Ja. Eisenüberschuss (Hämochromatose oder übermäßige Supplementierung) erzeugt oxidativen Stress durch die Fenton-Reaktion. Symptome: Gelenkschmerzen, Leberschäden, dunkle Hautpigmentierung. Gesunde Personen ohne nachgewiesenen Mangel sollten nicht supplementieren.
Warum ist Spinat keine gute Eisenquelle?
Spinat enthält zwar viel Eisen auf dem Papier (~3,6 mg/100g), aber gleichzeitig viel Oxalate, die die Absorption stark hemmen.
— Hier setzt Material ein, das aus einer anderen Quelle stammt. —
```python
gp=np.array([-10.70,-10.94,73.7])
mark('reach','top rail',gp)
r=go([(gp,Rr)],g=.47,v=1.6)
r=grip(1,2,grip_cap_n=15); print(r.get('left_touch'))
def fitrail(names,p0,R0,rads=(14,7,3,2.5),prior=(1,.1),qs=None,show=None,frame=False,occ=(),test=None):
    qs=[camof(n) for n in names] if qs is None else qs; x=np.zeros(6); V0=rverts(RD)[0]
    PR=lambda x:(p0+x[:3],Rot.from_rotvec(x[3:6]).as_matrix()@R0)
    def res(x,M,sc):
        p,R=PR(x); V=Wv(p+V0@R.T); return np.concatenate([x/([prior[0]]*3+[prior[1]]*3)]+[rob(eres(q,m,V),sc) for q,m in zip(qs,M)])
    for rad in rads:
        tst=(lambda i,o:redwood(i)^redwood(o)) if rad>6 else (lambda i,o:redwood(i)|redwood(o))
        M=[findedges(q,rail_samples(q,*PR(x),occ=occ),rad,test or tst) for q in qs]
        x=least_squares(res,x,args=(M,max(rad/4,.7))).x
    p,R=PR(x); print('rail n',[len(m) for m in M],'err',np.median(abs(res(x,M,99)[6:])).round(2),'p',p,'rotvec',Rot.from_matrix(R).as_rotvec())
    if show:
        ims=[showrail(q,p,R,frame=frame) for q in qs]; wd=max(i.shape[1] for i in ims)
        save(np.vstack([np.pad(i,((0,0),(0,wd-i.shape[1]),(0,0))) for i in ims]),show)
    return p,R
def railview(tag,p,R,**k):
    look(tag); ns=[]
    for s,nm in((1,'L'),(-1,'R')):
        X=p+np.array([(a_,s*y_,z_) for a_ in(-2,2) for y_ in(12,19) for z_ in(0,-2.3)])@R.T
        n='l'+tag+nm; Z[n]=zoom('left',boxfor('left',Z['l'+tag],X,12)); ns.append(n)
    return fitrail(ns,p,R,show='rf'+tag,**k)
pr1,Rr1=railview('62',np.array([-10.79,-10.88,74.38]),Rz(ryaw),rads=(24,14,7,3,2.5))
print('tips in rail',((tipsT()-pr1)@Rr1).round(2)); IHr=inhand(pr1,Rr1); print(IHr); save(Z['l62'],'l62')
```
Die tatsächlich verwertbare Menge ist gering.
Wie lange bis zur Auffüllung der Eisenspeicher?
Bei konsequenter Supplementierung normalisieren sich Ferritin-Werte meist nach 3–6 Monaten. Hämoglobin normalisiert sich schneller (4–8 Wochen), Ferritin braucht länger.
Eisen und Sport – worauf achten?
Ausdauersportler, besonders Läufer, verlieren Eisen durch Fußaufprall-Hämolyse, Schweiß und erhöhten Umsatz. Regelmäßige Ferritin-Checks (2x/Jahr) sind empfehlenswert.